Defenses that became standard
No single control is sufficient; mature DAOs layer several, and the widely-used OpenZeppelin Governor framework ships most of them by default.
- Timelocks / execution delay. A mandatory delay between a vote passing and the action executing gives holders time to see a malicious proposal and react — the single control whose absence made Beanstalk possible.
- Voting-power snapshots. Counting each voter's weight as of a past block (the proposal's creation) rather than live means tokens borrowed after a proposal is filed carry no weight — the standard structural answer to flash-loan seizure.
- Proposal thresholds and quorum. Requiring a minimum stake to submit a proposal, and minimum participation for one to count, raises the cost of spam and low-turnout raids.
- Guardian vetoes and security councils. A trusted multisig or elected council that can cancel a clearly-malicious proposal within the timelock window — as Nouns and others use — trades a little decentralization for a circuit-breaker.
- Limiting governance scope. The most robust defense is architectural: if governance simply cannot express "transfer all reserves to this address," the most valuable attack has no proposal to ride. Restricting what a vote is allowed to do shrinks the attack surface more than any amount of vote-counting cleverness.
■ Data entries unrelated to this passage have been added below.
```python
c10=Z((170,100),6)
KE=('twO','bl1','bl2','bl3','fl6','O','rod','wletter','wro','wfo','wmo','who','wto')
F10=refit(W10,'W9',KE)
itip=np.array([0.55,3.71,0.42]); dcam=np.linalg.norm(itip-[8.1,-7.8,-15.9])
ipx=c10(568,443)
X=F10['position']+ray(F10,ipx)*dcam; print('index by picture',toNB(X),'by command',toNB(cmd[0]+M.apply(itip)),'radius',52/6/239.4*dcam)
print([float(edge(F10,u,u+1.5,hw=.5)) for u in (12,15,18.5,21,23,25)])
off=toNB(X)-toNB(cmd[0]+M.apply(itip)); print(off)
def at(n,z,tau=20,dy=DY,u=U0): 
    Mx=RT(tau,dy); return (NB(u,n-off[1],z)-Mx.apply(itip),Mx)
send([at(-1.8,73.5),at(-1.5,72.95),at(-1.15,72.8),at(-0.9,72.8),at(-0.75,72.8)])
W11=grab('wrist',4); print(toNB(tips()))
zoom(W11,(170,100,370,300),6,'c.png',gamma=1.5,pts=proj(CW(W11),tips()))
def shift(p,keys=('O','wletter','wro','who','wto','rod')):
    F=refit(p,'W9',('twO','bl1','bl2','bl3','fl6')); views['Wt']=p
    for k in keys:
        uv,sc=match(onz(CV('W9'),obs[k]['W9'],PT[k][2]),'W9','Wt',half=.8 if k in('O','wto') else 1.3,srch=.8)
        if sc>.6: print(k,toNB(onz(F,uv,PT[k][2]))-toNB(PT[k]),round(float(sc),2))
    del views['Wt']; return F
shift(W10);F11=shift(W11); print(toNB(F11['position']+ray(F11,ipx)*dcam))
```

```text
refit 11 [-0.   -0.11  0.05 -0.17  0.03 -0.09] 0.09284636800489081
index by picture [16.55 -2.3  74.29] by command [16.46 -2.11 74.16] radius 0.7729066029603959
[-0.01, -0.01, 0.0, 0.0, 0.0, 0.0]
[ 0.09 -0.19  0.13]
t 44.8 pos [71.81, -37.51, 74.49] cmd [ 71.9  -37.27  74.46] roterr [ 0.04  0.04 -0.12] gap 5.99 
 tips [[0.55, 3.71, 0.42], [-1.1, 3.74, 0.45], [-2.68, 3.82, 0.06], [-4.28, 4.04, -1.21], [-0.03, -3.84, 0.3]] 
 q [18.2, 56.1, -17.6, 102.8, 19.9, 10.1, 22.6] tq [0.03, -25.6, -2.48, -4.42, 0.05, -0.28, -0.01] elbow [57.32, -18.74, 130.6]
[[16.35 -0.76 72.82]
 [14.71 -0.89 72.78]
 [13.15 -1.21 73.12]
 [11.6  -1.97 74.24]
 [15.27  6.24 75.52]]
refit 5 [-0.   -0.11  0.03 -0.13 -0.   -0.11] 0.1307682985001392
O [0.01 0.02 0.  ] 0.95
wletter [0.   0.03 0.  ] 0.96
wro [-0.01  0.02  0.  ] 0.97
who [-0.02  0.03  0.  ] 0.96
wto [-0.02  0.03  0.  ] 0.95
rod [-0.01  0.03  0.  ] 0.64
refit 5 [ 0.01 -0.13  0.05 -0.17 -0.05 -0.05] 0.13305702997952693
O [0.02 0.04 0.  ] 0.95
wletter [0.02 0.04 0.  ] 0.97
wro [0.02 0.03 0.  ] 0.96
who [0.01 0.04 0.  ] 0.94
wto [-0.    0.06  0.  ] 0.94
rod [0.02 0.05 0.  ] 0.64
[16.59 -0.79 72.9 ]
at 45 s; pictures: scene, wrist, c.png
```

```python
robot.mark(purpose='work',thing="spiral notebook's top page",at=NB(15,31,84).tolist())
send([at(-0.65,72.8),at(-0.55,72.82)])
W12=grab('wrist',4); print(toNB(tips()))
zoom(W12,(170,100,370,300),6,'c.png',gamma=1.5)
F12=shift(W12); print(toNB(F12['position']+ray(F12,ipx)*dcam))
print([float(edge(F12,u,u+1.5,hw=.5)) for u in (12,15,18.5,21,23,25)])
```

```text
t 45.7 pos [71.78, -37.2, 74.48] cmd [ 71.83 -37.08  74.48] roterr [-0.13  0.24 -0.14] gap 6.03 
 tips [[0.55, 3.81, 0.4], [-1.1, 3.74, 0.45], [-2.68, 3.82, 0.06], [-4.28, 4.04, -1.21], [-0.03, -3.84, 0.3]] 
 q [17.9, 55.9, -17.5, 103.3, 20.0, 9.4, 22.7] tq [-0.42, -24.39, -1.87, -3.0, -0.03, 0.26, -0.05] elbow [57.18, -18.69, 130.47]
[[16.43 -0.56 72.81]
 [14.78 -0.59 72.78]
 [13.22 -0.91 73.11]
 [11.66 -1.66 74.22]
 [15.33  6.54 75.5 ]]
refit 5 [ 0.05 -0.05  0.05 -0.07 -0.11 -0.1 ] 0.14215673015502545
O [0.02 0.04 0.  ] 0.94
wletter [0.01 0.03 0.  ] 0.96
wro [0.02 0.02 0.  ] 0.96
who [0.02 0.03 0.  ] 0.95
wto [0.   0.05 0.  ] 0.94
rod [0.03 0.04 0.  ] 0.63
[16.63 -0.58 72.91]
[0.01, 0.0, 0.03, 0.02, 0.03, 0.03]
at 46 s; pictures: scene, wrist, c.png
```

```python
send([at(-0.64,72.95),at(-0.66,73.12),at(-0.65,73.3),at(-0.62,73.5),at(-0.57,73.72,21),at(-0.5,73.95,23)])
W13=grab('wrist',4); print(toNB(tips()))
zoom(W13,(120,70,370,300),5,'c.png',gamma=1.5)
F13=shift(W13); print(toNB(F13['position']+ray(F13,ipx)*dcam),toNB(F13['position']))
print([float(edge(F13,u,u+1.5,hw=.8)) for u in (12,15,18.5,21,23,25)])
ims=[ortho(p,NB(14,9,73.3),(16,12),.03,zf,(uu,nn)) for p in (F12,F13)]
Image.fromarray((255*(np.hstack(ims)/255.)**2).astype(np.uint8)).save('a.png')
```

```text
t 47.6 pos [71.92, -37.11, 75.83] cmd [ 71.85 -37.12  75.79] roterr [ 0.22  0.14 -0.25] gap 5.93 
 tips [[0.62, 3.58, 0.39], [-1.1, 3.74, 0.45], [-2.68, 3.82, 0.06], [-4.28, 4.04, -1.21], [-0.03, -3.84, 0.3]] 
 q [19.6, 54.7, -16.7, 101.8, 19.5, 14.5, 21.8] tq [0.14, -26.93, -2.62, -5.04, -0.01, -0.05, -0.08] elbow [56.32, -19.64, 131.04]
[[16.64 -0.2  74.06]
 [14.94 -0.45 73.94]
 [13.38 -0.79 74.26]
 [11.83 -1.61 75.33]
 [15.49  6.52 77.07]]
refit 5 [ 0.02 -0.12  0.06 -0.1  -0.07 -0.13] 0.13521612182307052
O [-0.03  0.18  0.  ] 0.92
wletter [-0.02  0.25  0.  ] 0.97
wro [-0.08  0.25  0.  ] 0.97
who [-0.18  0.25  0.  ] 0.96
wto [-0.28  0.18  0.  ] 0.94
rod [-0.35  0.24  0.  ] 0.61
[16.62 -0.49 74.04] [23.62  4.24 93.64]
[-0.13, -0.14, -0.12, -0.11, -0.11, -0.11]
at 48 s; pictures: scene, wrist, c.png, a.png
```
For a fuller academic treatment, see the 2025 survey on DAO governance attacks and defenses.
How Caper approaches this
A caper is built so that several of these defenses are structural rather than optional. Governance scope is bounded by construction: a proposal can only be a PAYOUT, INVEST, or VOTE action, so there is no "call this arbitrary contract and drain the vault" proposal to ride — the single most valuable attack simply cannot be expressed. Voting weight is the product of a member's stake and their earned, non-transferable participation tokens (minted one per vote and locked to the account), so a stack of governance tokens that just arrived — flash-borrowed or freshly bought — carries little to no weight until it has actually shown up over time, which capital cannot fake. Passing an executive proposal needs a ranked-choice super-majority, not a bare 50%, and execution only fires after a mandatory delay window following the vote's close. And because every member can always exit for their pro-rata share of the treasury, even a captured vote cannot seize the value other members are entitled to redeem. The exact mechanics are verified against the caper contract and described on the linked proposal and voting pages.